According to my reading of the way
Canessa (
2012) depicted his study participants in Bolivia, their
jaqi (human) identity depended on a cycle of reciprocity with the human and the once human, on a vigilant ambivalence toward the nonhuman, and on a careful avoidance of the antihuman. The raw materials for the creation of a human would appear in the form of what essentialist Mormons might call a fully formed two-week-old infant, but what the
jaqi considered an unnamed, fully malleable fetus. This fetus was the product of a conception that likely happened at a festival when the
achachilas—a collectivity of earth spirits sometimes conflated in Arequipa today with an individual earth deity, the
Pachamama—were paid through animal fat sacrifices and the celebratory spilling or urinating of corn beer into the earth.

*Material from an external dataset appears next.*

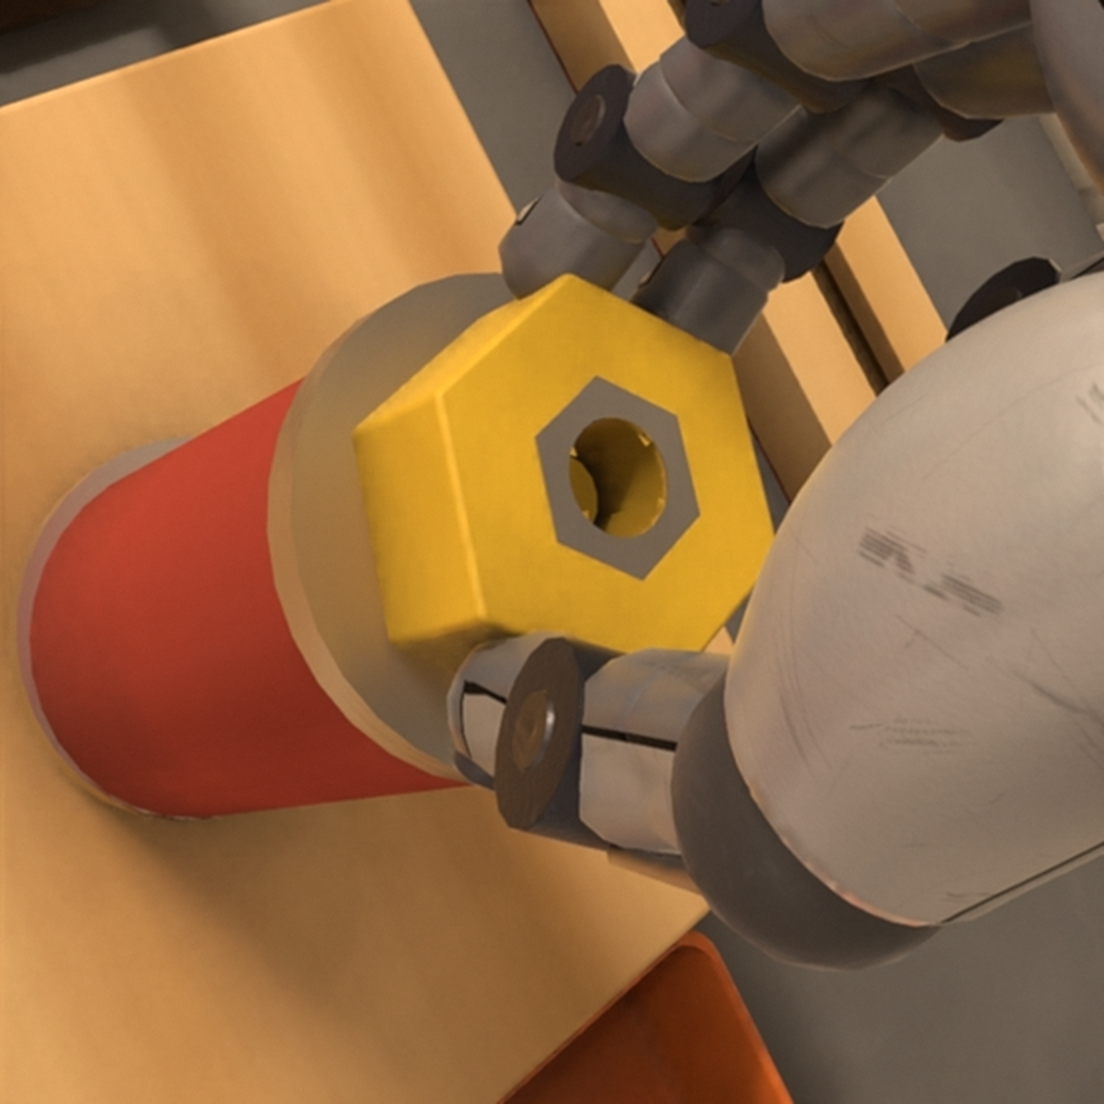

Achachilas reciprocated these communal sacrifices by providing the community with a fetus from their wet, dark inner world and would continue to reciprocate by providing fat to the fetus as it chose to follow the life-long path that leads to becoming
jaqi. The basis of this cosmovision, part of which was likely widespread throughout the pre-Catholic Andes according to ancient ceramic depictions (
Marín Benítez 2015), was that humans were not innately human. Rather, humans created themselves.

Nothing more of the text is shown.